Interrelating systems of discrimination

Discrimination occurs on individual, systemic and institutional levels. Forms of discrimination are based on grounds such as racism, indigeneity, sexism, cissexism, homophobia, transphobia, ableism including psychiatric labels, audism, class inequity, and religious intolerance such as Islamophobia and antisemitism. These grounds intersect to create systems or structures of discrimination that advantage and disadvantage some groups.

Systems of discrimination shape the social locations of every member of society. They dictate life chances and shape the meaning in nature of violence, how it is experienced by survivors and how it is responded to by others (Bograd 1999; Spade, 2017). Systems of discrimination also impact how personal and social consequences are represented including how and whether safety can be obtained, and for whom.

Homelessness is a significant risk for being targeted for violence. Unhoused women and gender diverse people are at higher risk. For example, 37.4% of unhoused young women and 41.3% of unhoused Transgender and gender Non-Binary youth experience sexual assault compared to 8.2% of unhoused young men (Schwan, 2020). State of Women’s Homelessness

“Canada is a country founded upon colonization and immigration” OHRC

Many people who come Canada have their own history of hardship and lack of opportunity. At the same time Canada had already been taken from the people to whom the land belonged.

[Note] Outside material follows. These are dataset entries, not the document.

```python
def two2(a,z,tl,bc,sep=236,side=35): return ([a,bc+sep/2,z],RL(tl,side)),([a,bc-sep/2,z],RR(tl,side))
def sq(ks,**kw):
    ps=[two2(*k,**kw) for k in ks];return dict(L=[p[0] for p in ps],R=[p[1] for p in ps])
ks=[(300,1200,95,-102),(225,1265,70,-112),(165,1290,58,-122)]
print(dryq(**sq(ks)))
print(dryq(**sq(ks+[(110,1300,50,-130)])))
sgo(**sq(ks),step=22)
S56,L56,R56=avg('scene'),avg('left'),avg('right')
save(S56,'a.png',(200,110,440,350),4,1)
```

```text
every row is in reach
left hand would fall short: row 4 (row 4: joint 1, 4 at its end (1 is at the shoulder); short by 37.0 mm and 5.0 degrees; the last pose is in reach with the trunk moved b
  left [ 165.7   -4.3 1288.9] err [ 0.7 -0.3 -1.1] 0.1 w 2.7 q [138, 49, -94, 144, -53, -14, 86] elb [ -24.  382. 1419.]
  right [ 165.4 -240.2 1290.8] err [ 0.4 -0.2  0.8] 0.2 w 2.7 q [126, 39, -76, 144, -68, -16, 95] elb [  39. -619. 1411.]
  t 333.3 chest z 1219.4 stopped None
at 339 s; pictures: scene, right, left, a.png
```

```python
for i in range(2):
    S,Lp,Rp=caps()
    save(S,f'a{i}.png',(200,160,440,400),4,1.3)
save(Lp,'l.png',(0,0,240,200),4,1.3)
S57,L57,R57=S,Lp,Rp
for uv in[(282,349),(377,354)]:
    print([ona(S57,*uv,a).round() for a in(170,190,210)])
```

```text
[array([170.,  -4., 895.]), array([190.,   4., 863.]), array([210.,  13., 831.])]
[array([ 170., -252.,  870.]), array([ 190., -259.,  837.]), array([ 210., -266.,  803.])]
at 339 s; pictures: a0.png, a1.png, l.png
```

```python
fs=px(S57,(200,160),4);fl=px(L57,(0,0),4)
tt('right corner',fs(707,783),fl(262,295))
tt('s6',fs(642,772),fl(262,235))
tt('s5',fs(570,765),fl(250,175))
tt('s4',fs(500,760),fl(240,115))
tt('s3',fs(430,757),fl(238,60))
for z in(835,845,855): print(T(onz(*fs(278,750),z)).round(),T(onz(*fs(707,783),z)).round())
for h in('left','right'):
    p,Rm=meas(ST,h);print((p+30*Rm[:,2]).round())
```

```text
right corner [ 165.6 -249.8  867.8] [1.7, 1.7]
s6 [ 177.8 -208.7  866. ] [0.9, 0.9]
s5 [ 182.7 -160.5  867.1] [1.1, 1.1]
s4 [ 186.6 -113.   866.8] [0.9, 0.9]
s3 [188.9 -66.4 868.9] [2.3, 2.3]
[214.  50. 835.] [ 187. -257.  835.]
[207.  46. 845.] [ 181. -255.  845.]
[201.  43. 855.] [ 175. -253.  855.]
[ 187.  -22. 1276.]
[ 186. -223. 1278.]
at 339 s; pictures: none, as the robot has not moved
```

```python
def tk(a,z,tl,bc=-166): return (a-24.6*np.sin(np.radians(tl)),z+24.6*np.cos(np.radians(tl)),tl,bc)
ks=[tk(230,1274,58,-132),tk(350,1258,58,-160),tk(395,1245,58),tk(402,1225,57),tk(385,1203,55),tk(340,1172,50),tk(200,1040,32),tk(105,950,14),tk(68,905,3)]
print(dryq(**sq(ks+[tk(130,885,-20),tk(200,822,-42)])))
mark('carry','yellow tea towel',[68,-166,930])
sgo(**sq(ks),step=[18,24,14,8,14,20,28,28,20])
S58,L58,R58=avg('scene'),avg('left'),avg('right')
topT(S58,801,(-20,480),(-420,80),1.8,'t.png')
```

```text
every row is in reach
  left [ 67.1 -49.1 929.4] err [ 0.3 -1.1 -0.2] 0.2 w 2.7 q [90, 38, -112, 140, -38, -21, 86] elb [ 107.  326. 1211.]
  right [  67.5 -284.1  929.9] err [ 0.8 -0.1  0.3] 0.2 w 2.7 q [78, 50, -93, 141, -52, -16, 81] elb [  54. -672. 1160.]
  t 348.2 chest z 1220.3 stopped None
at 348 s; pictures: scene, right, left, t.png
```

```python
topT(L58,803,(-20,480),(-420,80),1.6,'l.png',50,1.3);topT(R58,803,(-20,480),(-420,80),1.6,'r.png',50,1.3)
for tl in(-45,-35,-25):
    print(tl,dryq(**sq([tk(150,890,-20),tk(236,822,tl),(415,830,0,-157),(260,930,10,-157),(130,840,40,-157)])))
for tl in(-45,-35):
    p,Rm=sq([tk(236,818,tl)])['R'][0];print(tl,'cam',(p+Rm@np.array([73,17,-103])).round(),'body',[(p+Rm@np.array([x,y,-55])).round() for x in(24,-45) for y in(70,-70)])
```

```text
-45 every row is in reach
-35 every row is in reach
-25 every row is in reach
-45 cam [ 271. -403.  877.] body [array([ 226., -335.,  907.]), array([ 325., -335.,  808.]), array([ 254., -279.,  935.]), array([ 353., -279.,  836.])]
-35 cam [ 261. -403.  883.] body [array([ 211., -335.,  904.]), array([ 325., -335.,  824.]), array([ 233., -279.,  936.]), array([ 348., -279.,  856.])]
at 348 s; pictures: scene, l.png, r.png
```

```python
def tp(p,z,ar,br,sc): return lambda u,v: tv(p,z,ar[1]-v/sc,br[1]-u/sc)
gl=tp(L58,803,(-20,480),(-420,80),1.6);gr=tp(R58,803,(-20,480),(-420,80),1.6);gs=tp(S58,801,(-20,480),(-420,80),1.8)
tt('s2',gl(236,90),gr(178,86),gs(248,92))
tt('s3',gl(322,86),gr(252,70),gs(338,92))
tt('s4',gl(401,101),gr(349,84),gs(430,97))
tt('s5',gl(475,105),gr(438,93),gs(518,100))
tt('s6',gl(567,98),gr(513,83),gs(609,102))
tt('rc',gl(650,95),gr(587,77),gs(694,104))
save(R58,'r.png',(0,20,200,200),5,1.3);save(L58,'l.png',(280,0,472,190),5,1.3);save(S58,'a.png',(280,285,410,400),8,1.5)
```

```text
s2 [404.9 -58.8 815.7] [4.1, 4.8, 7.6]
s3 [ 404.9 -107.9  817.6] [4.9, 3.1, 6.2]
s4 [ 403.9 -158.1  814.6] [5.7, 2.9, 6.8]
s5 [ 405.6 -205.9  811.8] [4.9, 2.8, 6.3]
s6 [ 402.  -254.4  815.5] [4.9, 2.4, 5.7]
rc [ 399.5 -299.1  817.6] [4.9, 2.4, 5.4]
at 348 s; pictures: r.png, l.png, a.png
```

Aboriginal women face life-threatening, gender-based violence, and disproportionately experience violent crimes because of hatred and racism.” Native Women’s Association of Canada

All people who experience oppression of any sort have encountered the brutality of colonization; racism, violence, poverty, appropriation of culture and beliefs, segregation, and being forced to conform to dominant standards of gender and sexuality.

Responder Intersectionality

From an intersectional perspective, both the survivor of sexual violence and the responder may be experiencing social advantage, or lack thereof, as a member of a particular social group.

At the same time, university and college employees represent a professional group and are therefore automatically in a position of formal power in most disclosure situations. In a professional relationship, a formal position of power carries significant weight (ie teacher to student, manager to supervisee). In a situation of disclosing sexual violence, the responder is also automatically in a position of trust while the survivor is emotionally vulnerable.

Applying an intersectional lens can help us to understand the individual, systemic and institutional barriers experienced by members of disadvantaged groups. These barriers occur along a vast continuum from personal conversations, to class content, or to decisions made across a sector.

Trans and nonbinary inclusivity can be supported by campus-wide campaigns and consistent messaging.